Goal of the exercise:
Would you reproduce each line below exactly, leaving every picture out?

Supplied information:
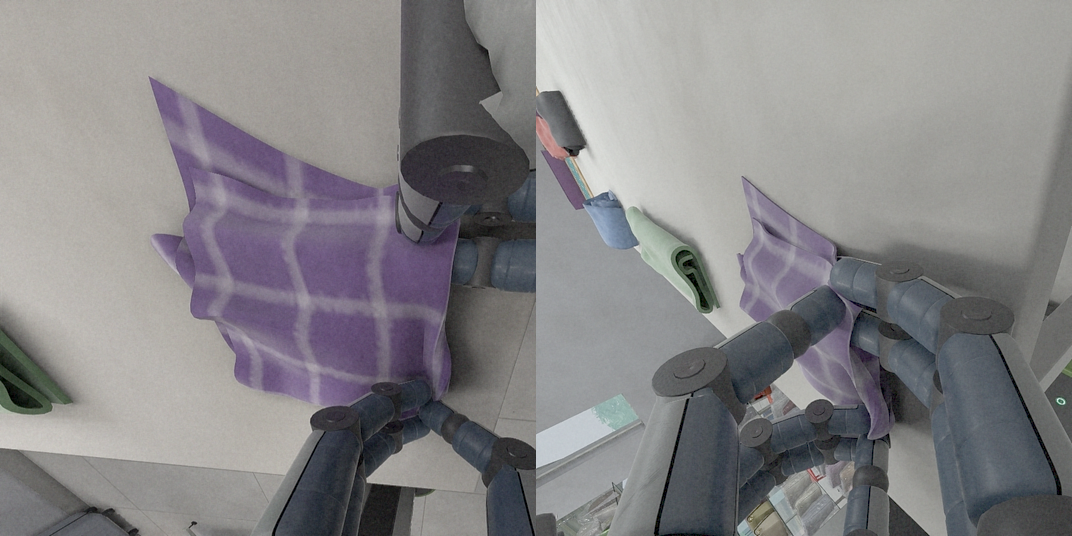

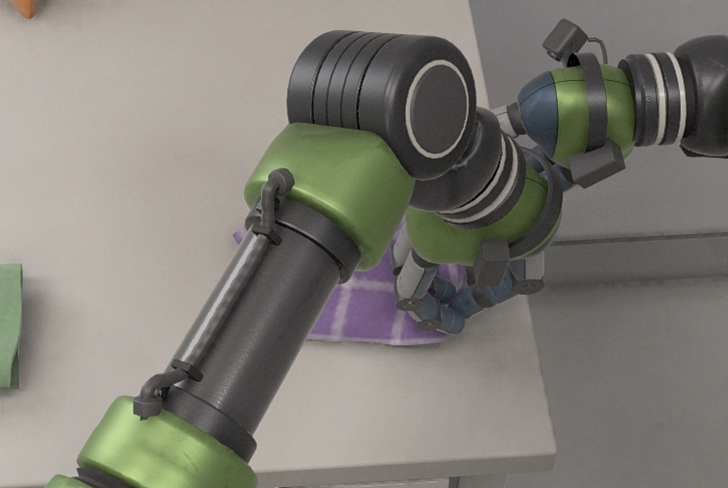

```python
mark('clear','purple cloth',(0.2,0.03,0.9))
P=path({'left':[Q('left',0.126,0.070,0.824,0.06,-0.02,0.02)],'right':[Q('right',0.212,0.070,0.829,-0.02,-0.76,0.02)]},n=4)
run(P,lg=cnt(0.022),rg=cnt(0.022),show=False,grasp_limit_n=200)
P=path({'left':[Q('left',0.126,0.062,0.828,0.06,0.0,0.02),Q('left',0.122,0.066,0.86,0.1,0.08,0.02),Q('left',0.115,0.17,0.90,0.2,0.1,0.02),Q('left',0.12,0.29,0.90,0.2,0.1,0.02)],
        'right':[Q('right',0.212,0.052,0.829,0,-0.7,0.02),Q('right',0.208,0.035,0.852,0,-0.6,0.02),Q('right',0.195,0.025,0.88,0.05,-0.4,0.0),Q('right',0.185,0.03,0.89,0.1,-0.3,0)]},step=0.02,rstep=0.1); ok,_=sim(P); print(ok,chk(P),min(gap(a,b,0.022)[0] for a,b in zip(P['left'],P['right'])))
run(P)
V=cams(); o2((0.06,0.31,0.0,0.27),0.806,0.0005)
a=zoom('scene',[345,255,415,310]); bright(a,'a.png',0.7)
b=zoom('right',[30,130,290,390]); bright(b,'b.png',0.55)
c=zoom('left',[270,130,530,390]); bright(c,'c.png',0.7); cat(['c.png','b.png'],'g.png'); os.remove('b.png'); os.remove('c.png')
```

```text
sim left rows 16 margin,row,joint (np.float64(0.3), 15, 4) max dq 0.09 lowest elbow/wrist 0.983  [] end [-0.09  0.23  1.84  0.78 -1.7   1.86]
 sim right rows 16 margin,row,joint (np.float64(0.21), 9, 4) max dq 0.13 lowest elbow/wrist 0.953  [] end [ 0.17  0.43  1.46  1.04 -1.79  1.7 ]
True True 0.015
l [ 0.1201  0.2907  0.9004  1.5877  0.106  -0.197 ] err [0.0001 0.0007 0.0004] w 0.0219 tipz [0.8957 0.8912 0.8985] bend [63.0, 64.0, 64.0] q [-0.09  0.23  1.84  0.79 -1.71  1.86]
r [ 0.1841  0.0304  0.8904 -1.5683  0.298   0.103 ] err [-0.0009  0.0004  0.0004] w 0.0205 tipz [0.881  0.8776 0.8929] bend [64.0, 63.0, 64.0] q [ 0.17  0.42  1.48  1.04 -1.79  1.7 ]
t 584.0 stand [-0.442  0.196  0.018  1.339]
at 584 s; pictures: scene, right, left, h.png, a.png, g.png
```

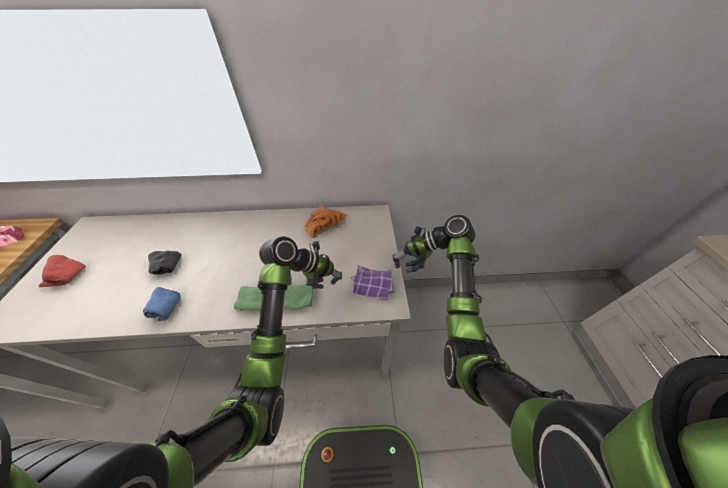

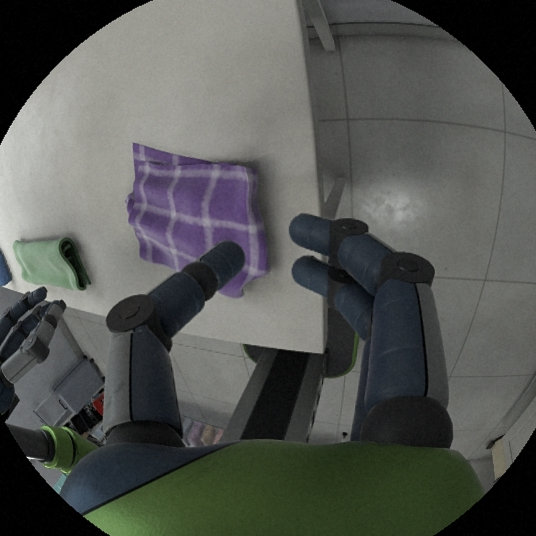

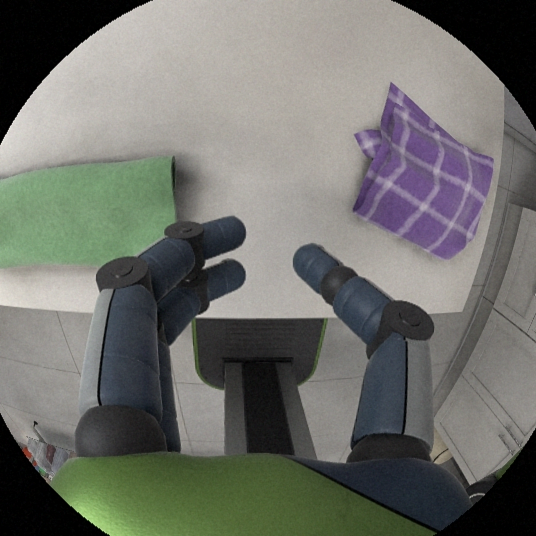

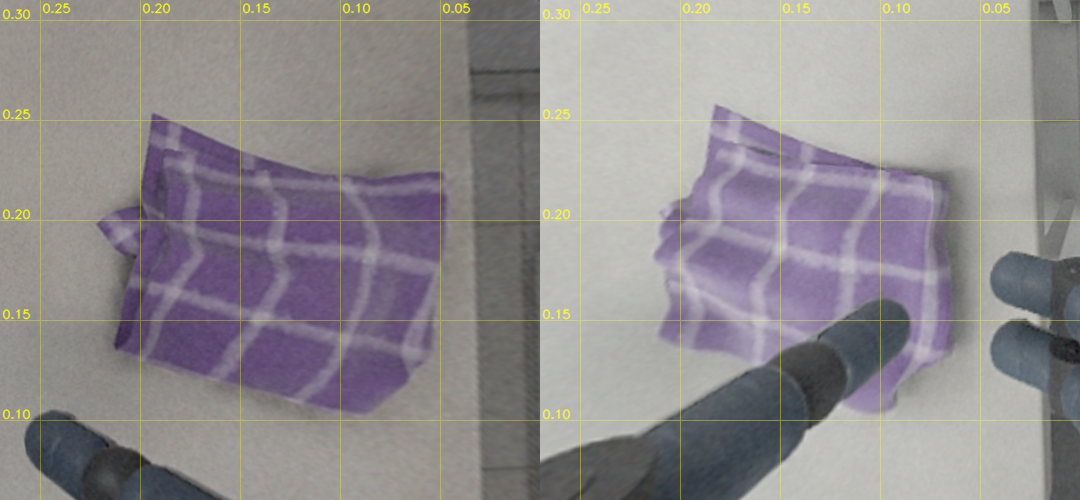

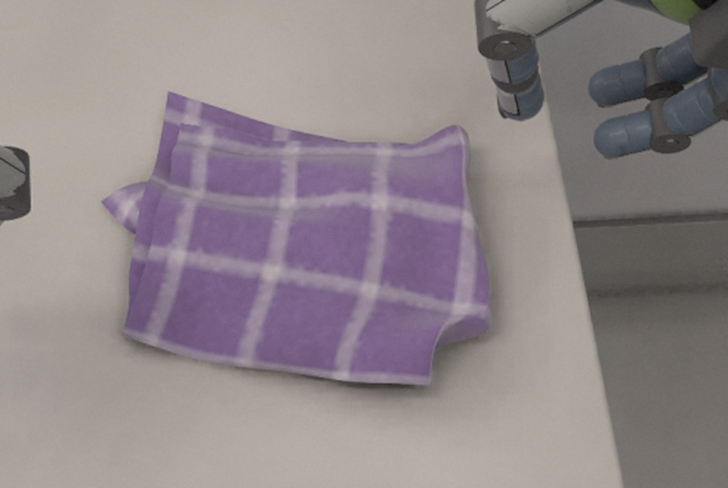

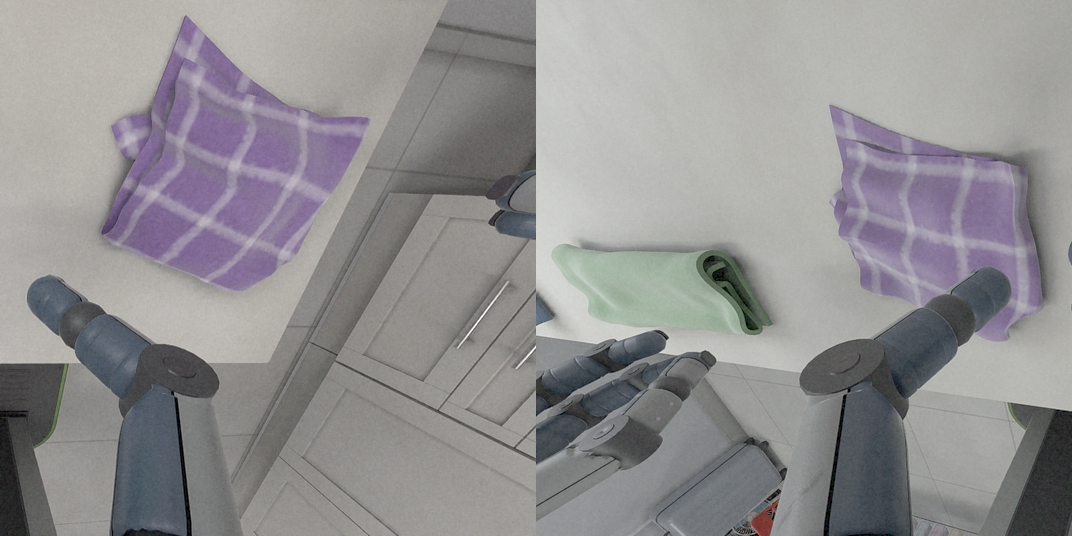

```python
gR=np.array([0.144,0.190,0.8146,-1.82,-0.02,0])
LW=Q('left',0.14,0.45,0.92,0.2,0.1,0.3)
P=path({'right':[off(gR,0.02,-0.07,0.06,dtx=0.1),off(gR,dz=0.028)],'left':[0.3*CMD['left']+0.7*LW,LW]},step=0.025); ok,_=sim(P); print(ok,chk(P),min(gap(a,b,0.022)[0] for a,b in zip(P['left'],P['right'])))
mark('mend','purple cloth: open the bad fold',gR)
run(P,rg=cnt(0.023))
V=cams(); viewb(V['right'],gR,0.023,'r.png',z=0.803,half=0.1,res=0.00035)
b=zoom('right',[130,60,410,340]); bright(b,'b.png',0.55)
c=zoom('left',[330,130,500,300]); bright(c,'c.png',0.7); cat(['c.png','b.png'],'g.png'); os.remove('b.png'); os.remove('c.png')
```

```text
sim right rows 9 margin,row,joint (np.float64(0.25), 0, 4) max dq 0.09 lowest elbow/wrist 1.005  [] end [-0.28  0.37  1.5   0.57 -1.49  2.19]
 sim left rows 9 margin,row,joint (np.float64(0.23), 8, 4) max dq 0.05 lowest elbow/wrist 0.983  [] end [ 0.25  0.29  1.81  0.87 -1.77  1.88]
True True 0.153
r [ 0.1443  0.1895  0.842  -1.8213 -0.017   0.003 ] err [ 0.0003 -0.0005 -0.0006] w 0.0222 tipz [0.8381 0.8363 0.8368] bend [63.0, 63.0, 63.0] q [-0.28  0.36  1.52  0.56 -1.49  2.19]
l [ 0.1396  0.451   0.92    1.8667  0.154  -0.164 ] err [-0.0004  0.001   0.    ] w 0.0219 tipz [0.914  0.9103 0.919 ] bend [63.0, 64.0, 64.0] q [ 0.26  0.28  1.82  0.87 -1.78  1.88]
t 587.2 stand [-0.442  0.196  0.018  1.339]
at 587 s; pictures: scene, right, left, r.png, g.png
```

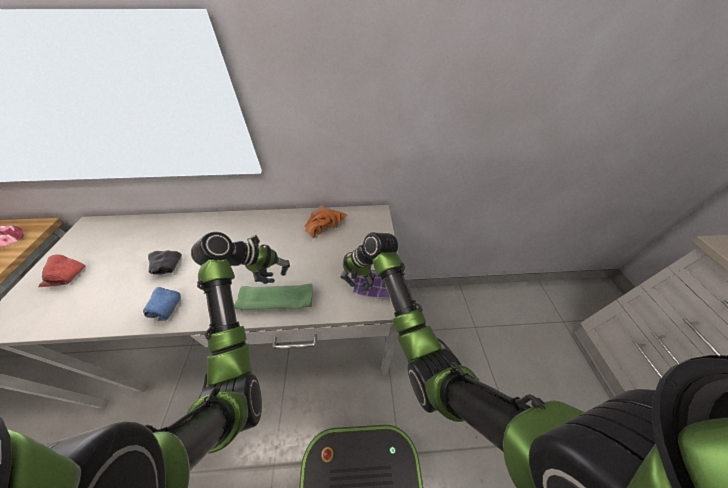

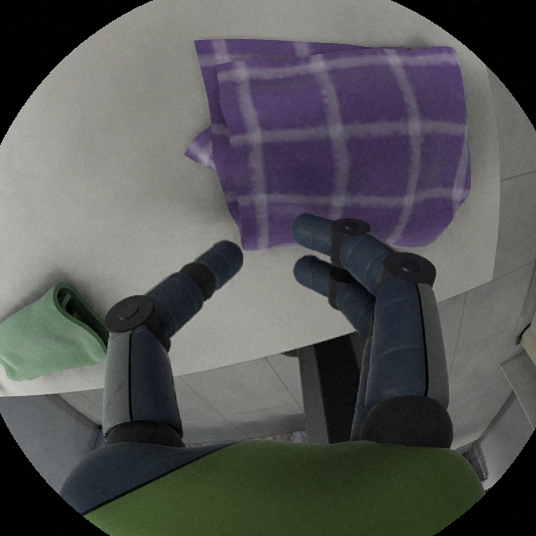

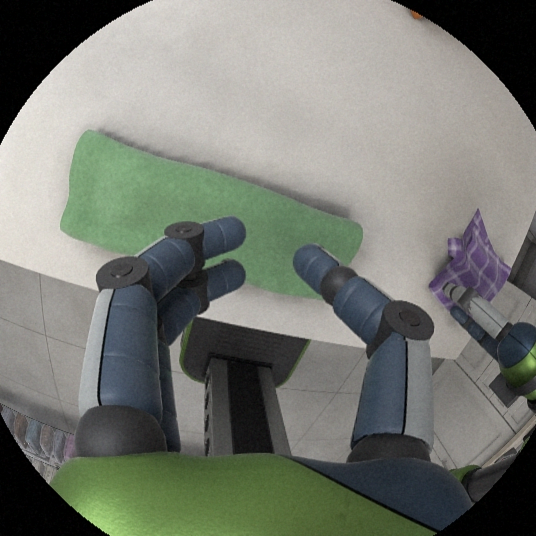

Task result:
```python
mark('clear','purple cloth',(0.2,0.03,0.9))
P=path({'left':[Q('left',0.126,0.070,0.824,0.06,-0.02,0.02)],'right':[Q('right',0.212,0.070,0.829,-0.02,-0.76,0.02)]},n=4)
run(P,lg=cnt(0.022),rg=cnt(0.022),show=False,grasp_limit_n=200)
P=path({'left':[Q('left',0.126,0.062,0.828,0.06,0.0,0.02),Q('left',0.122,0.066,0.86,0.1,0.08,0.02),Q('left',0.115,0.17,0.90,0.2,0.1,0.02),Q('left',0.12,0.29,0.90,0.2,0.1,0.02)],
        'right':[Q('right',0.212,0.052,0.829,0,-0.7,0.02),Q('right',0.208,0.035,0.852,0,-0.6,0.02),Q('right',0.195,0.025,0.88,0.05,-0.4,0.0),Q('right',0.185,0.03,0.89,0.1,-0.3,0)]},step=0.02,rstep=0.1); ok,_=sim(P); print(ok,chk(P),min(gap(a,b,0.022)[0] for a,b in zip(P['left'],P['right'])))
run(P)
V=cams(); o2((0.06,0.31,0.0,0.27),0.806,0.0005)
a=zoom('scene',[345,255,415,310]); bright(a,'a.png',0.7)
b=zoom('right',[30,130,290,390]); bright(b,'b.png',0.55)
c=zoom('left',[270,130,530,390]); bright(c,'c.png',0.7); cat(['c.png','b.png'],'g.png'); os.remove('b.png'); os.remove('c.png')
```

```text
sim left rows 16 margin,row,joint (np.float64(0.3), 15, 4) max dq 0.09 lowest elbow/wrist 0.983  [] end [-0.09  0.23  1.84  0.78 -1.7   1.86]
 sim right rows 16 margin,row,joint (np.float64(0.21), 9, 4) max dq 0.13 lowest elbow/wrist 0.953  [] end [ 0.17  0.43  1.46  1.04 -1.79  1.7 ]
True True 0.015
l [ 0.1201  0.2907  0.9004  1.5877  0.106  -0.197 ] err [0.0001 0.0007 0.0004] w 0.0219 tipz [0.8957 0.8912 0.8985] bend [63.0, 64.0, 64.0] q [-0.09  0.23  1.84  0.79 -1.71  1.86]
r [ 0.1841  0.0304  0.8904 -1.5683  0.298   0.103 ] err [-0.0009  0.0004  0.0004] w 0.0205 tipz [0.881  0.8776 0.8929] bend [64.0, 63.0, 64.0] q [ 0.17  0.42  1.48  1.04 -1.79  1.7 ]
t 584.0 stand [-0.442  0.196  0.018  1.339]
at 584 s; pictures: scene, right, left, h.png, a.png, g.png
```







```python
gR=np.array([0.144,0.190,0.8146,-1.82,-0.02,0])
LW=Q('left',0.14,0.45,0.92,0.2,0.1,0.3)
P=path({'right':[off(gR,0.02,-0.07,0.06,dtx=0.1),off(gR,dz=0.028)],'left':[0.3*CMD['left']+0.7*LW,LW]},step=0.025); ok,_=sim(P); print(ok,chk(P),min(gap(a,b,0.022)[0] for a,b in zip(P['left'],P['right'])))
mark('mend','purple cloth: open the bad fold',gR)
run(P,rg=cnt(0.023))
V=cams(); viewb(V['right'],gR,0.023,'r.png',z=0.803,half=0.1,res=0.00035)
b=zoom('right',[130,60,410,340]); bright(b,'b.png',0.55)
c=zoom('left',[330,130,500,300]); bright(c,'c.png',0.7); cat(['c.png','b.png'],'g.png'); os.remove('b.png'); os.remove('c.png')
```

```text
sim right rows 9 margin,row,joint (np.float64(0.25), 0, 4) max dq 0.09 lowest elbow/wrist 1.005  [] end [-0.28  0.37  1.5   0.57 -1.49  2.19]
 sim left rows 9 margin,row,joint (np.float64(0.23), 8, 4) max dq 0.05 lowest elbow/wrist 0.983  [] end [ 0.25  0.29  1.81  0.87 -1.77  1.88]
True True 0.153
r [ 0.1443  0.1895  0.842  -1.8213 -0.017   0.003 ] err [ 0.0003 -0.0005 -0.0006] w 0.0222 tipz [0.8381 0.8363 0.8368] bend [63.0, 63.0, 63.0] q [-0.28  0.36  1.52  0.56 -1.49  2.19]
l [ 0.1396  0.451   0.92    1.8667  0.154  -0.164 ] err [-0.0004  0.001   0.    ] w 0.0219 tipz [0.914  0.9103 0.919 ] bend [63.0, 64.0, 64.0] q [ 0.26  0.28  1.82  0.87 -1.78  1.88]
t 587.2 stand [-0.442  0.196  0.018  1.339]
at 587 s; pictures: scene, right, left, r.png, g.png
```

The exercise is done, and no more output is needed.